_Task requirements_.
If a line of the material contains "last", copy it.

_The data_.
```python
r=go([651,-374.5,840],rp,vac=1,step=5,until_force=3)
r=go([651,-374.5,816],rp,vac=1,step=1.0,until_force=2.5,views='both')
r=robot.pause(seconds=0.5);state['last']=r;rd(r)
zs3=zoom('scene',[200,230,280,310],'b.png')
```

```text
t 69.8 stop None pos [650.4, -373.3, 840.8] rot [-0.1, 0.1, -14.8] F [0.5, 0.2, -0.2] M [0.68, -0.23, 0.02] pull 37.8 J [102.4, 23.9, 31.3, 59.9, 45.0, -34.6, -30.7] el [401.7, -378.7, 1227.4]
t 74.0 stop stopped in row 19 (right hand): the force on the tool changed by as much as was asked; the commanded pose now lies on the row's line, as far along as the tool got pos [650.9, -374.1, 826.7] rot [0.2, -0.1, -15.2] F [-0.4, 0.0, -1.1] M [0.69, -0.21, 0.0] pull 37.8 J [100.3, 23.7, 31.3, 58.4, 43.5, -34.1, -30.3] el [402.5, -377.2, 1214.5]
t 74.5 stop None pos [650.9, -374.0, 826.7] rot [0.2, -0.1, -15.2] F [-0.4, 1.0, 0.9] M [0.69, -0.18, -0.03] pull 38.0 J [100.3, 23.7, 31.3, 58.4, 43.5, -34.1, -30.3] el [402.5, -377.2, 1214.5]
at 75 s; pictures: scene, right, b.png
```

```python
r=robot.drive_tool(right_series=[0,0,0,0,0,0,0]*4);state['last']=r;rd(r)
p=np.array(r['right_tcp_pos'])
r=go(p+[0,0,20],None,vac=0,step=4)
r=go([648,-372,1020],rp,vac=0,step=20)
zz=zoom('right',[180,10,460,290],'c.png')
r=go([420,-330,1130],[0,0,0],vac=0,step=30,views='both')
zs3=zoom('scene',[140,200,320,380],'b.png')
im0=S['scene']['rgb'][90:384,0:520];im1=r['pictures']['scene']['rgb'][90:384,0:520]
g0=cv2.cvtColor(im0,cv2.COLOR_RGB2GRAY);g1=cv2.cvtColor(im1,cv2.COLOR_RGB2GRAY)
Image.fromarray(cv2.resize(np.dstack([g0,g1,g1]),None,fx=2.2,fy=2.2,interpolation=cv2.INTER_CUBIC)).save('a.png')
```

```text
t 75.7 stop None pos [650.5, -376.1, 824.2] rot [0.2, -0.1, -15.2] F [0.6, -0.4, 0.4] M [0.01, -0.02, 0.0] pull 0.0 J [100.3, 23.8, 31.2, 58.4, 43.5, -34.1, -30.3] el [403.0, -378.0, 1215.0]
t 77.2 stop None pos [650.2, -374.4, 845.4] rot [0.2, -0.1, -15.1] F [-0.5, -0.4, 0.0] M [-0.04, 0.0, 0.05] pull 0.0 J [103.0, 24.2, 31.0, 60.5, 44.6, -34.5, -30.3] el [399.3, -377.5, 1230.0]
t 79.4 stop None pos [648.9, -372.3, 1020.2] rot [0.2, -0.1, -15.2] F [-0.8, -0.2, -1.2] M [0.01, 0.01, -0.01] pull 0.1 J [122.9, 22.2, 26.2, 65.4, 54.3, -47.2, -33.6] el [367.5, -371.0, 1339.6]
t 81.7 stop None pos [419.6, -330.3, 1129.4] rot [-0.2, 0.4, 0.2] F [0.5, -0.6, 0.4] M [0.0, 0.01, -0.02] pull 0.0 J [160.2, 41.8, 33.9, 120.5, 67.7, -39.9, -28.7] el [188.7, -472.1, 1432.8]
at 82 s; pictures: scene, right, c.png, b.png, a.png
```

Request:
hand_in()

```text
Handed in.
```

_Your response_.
r=robot.pause(seconds=0.5);state['last']=r;rd(r)
r=robot.drive_tool(right_series=[0,0,0,0,0,0,0]*4);state['last']=r;rd(r)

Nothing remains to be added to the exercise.